Pro/pro (P/P) and arg/arg (R/R) carriers were generated by crossing heterozygous (P/R) mice in pure C57BL6/J background, using the same breeding pairs for both cohorts. Wild type mice from our own animal breeding facility (normal mouse Trp53) in C57BL6/J background were used as reference. Only male mice were included (n = 20 per genotype) and were maintained on a standard chow diet (Rat and Mouse no3 Breeding diet, Special Diet Services, Essex, UK) during the complete study.

Oral glucose tolerance test

To test glucose homeostasis we performed oral glucose tolerance tests (ogtt). At 10 weeks of age, all mice were overnight fasted and subjected to an ogtt. Glucose levels were measured after oral glucose administration (2 g/kg) at 0, 15, 30, 60 and 120 minutes. This strategy was repeated at 20 and 40 weeks of age. Ageing-related changes of glucose measurements at the independent time points were compared using an age-by-genotype interaction in generalized estimating equations.
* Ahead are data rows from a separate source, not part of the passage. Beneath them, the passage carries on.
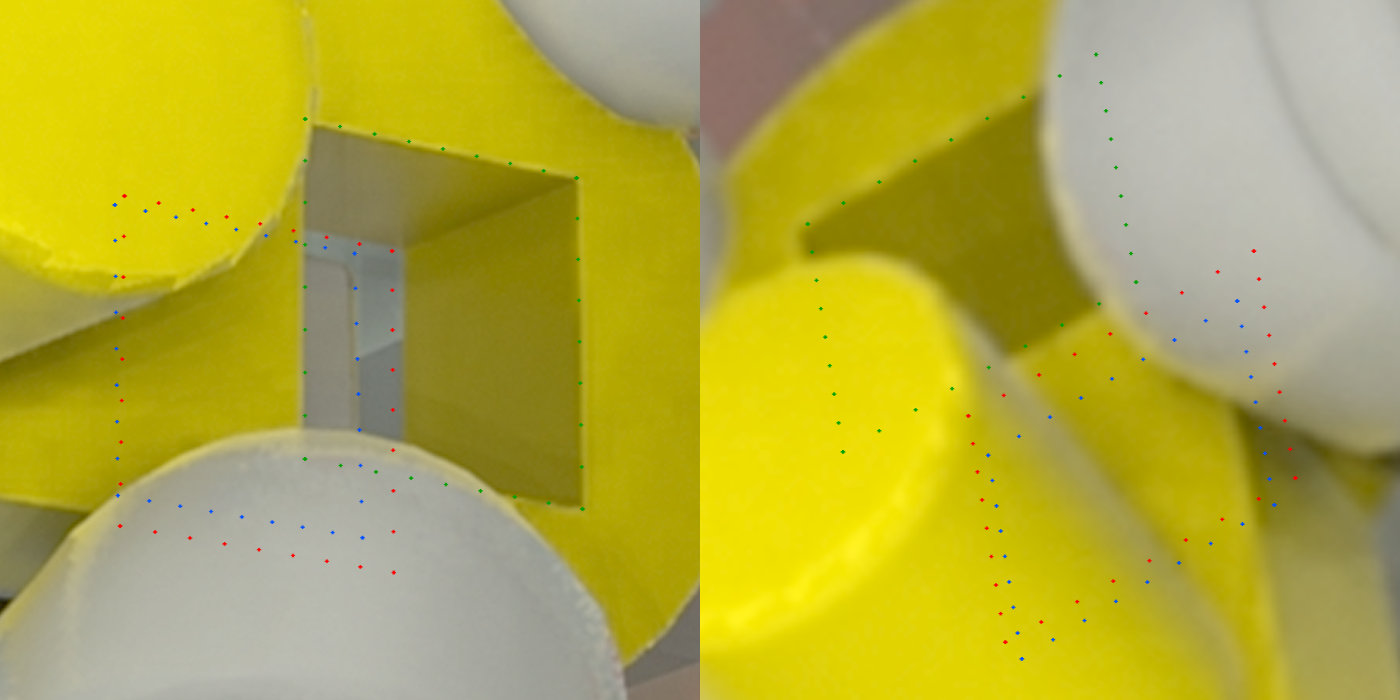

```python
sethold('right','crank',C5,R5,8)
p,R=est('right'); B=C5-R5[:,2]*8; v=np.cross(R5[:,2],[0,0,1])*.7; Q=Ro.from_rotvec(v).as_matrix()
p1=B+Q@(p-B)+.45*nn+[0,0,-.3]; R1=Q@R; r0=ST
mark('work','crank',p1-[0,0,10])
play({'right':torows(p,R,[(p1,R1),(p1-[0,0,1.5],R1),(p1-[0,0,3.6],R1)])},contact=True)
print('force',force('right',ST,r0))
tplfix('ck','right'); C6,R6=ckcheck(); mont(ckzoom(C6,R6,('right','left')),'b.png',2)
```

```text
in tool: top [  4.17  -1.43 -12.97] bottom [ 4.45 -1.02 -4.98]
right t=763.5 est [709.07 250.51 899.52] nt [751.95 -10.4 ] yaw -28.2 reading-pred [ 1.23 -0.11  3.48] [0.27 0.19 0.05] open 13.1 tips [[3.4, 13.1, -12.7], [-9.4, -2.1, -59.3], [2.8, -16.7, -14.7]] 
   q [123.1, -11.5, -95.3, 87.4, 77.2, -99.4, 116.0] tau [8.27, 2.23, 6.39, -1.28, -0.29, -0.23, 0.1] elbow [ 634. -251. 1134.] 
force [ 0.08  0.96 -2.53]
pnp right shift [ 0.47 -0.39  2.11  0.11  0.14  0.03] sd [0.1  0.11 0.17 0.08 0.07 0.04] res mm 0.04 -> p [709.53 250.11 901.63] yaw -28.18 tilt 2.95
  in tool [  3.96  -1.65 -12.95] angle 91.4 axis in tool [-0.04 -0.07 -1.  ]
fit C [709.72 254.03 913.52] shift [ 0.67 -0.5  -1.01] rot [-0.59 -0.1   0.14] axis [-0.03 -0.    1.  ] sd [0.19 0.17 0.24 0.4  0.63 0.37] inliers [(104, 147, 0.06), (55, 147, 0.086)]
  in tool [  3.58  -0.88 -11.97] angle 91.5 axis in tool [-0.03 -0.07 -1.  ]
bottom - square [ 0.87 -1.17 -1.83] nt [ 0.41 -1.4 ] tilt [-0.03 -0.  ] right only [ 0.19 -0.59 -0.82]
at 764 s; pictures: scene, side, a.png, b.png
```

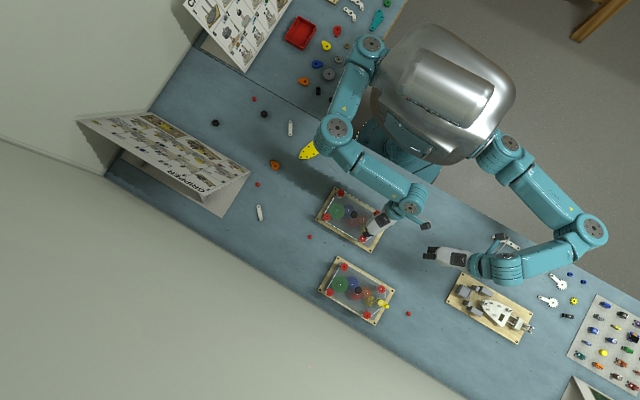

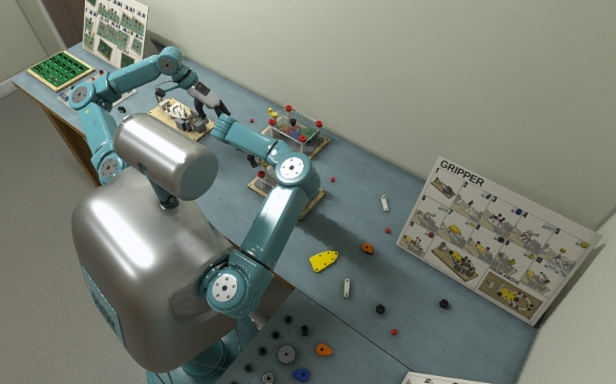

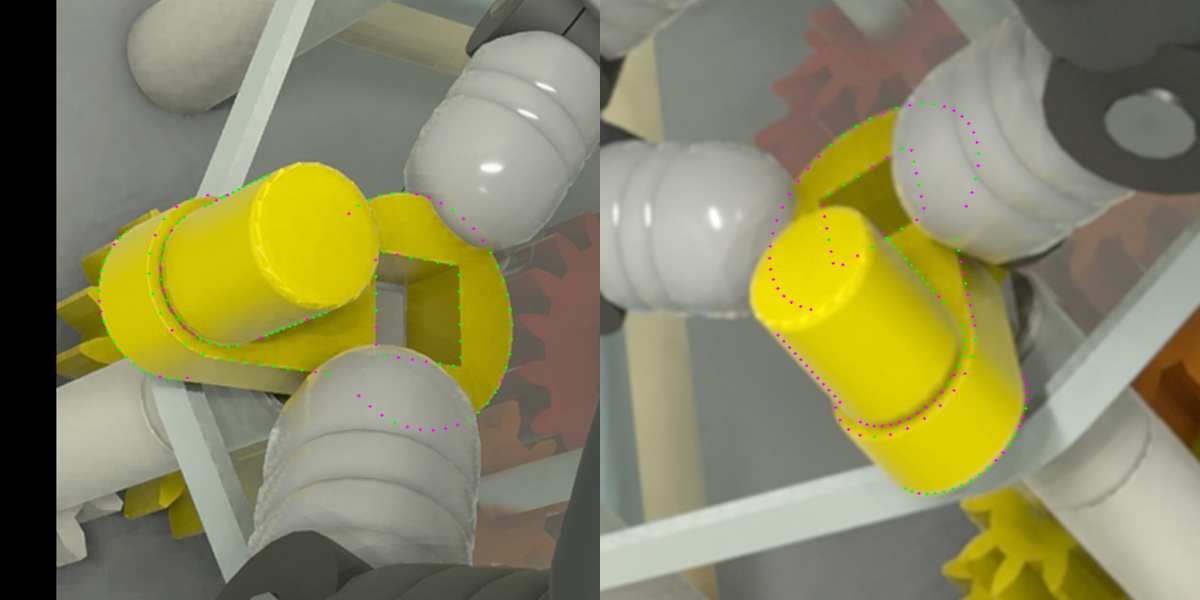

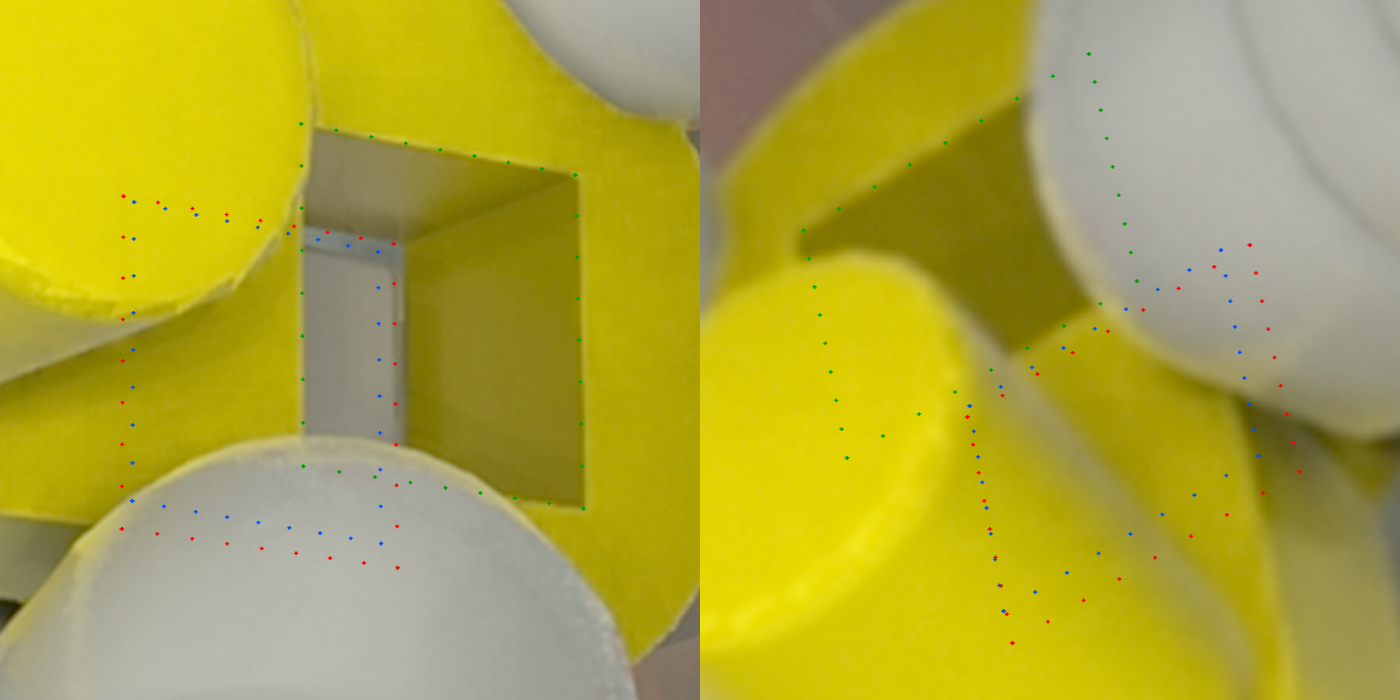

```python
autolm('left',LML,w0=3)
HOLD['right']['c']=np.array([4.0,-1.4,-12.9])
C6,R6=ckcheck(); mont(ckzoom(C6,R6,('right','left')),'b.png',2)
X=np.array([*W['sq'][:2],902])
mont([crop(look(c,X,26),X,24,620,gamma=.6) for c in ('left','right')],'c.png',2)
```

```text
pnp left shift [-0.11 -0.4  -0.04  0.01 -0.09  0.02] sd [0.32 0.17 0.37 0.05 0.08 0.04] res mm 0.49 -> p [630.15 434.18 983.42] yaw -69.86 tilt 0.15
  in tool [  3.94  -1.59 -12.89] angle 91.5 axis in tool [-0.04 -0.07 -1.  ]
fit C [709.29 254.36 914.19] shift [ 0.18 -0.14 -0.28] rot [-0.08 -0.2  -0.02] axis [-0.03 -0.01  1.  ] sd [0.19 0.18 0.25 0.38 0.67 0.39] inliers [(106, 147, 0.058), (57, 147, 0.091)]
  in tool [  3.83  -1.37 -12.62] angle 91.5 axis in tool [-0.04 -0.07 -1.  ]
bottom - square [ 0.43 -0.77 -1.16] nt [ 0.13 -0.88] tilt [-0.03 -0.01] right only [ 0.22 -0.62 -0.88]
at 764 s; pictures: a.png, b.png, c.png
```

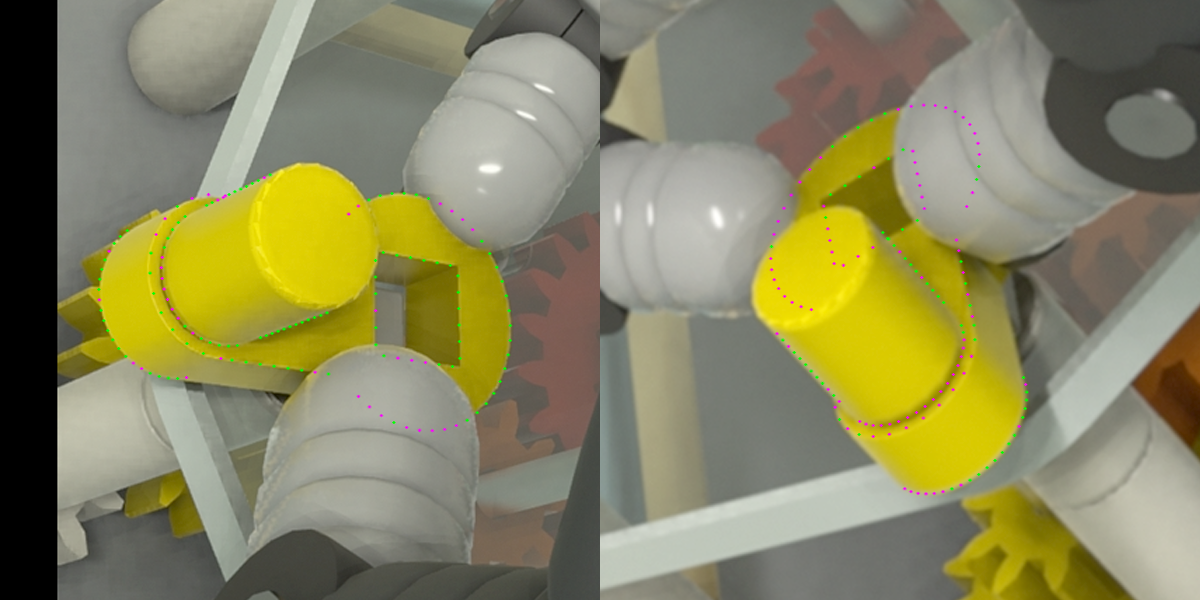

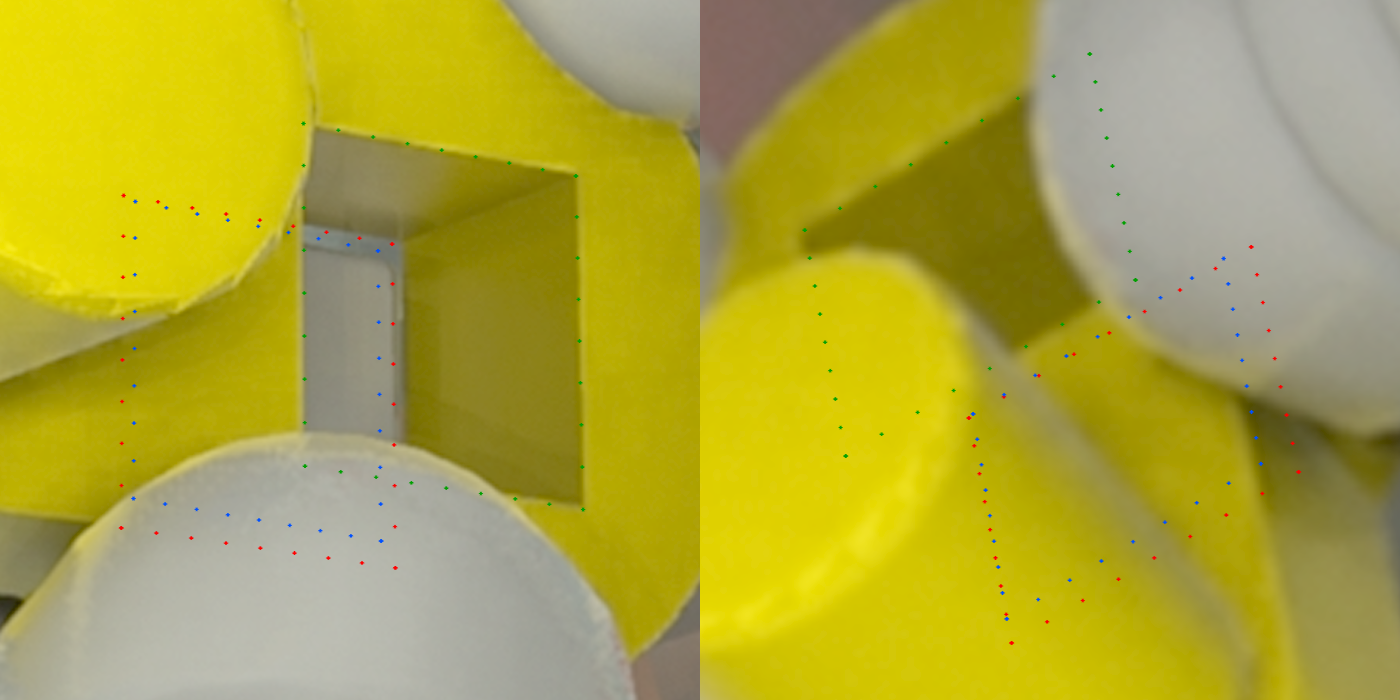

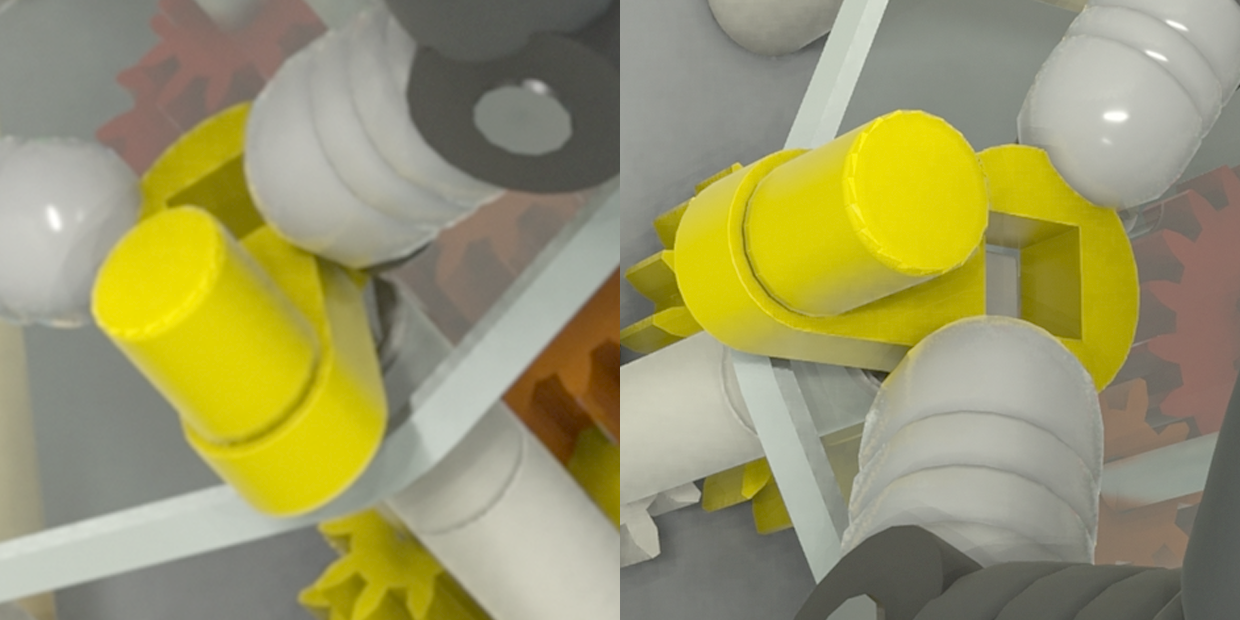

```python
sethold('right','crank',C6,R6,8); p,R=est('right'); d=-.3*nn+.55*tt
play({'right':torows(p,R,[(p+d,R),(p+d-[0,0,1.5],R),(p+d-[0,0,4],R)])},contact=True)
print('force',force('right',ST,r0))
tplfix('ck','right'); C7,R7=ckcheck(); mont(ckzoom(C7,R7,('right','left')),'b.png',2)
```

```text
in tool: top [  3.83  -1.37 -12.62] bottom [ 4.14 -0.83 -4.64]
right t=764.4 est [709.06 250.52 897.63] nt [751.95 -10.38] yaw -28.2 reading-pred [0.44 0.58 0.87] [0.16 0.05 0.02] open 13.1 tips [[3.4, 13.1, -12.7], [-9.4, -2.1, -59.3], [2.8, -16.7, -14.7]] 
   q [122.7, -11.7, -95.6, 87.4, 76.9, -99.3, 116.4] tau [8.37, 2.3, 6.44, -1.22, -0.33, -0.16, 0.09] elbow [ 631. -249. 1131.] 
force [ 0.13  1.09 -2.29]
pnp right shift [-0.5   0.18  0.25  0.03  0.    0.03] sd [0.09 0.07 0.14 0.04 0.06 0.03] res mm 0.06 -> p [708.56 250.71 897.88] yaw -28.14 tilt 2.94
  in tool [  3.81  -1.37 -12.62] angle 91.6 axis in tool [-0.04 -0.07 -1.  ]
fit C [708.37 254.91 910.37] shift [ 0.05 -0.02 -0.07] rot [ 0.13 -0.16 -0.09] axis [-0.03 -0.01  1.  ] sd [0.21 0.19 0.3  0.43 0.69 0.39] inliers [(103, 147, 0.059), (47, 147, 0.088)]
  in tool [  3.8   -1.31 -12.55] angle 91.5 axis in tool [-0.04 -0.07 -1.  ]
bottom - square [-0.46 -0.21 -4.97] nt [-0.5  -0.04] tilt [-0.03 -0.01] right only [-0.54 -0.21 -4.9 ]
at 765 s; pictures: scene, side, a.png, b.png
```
We have chosen this approach because this is a very comparable strategy to that used in the human study, in which ageing-dependent changes in glucose levels at 30 and 60 minutes were observed8. Glucose dynamics at independent ages are shown in supplementary figure 1.

Dual-energy x-ray absorbance and necropsy

At 11 weeks of age (1 week after the first ogtt), 10 mice of each genotype were randomly selected and subjected to a dual-energy x-ray absorbance (DEXA) scan (pDEXA, Norland Stratec Medizintechnik GmbH, Birkenfeld, Germany). The remaining 10 animals underwent a DEXA scan at 41 weeks (1 week after the third ogtt). Lean and fat mass were determined with the software supplied by the manufacturer. Changes during ageing were compared between the genotypes using a general linear model with an age-by-genotype interaction. Directly after the DEXA scan, animals were sacrificed and fat depots were excised and weighted. The next fat depots were excised: posterior (hind body) and anterior (front body) subcutaneous, mesenterial (intestines), perirenal (kidney), epididymal (testis) and interscapular (between shoulder blades) fat. In order to analyze differences independent of ageing, t-tests were performed.

Statistics

In order to make this study as much comparable as possible to the human study, we focused on genotype-by-age interactions, as a measure of changes in phenotype during ageing using general estimating equations (for repeated measurements in the same mice, ogtt analyses) and general linear models (for repeated measurements in different mice, DEXA scan and necropsies). For ease of interpretation, we also analyzed time independent changes using t-tests). All mentioned statistics were performed using IBM SPSS statistics 19 (SPSS, Inc. and IBM company, New York, USA).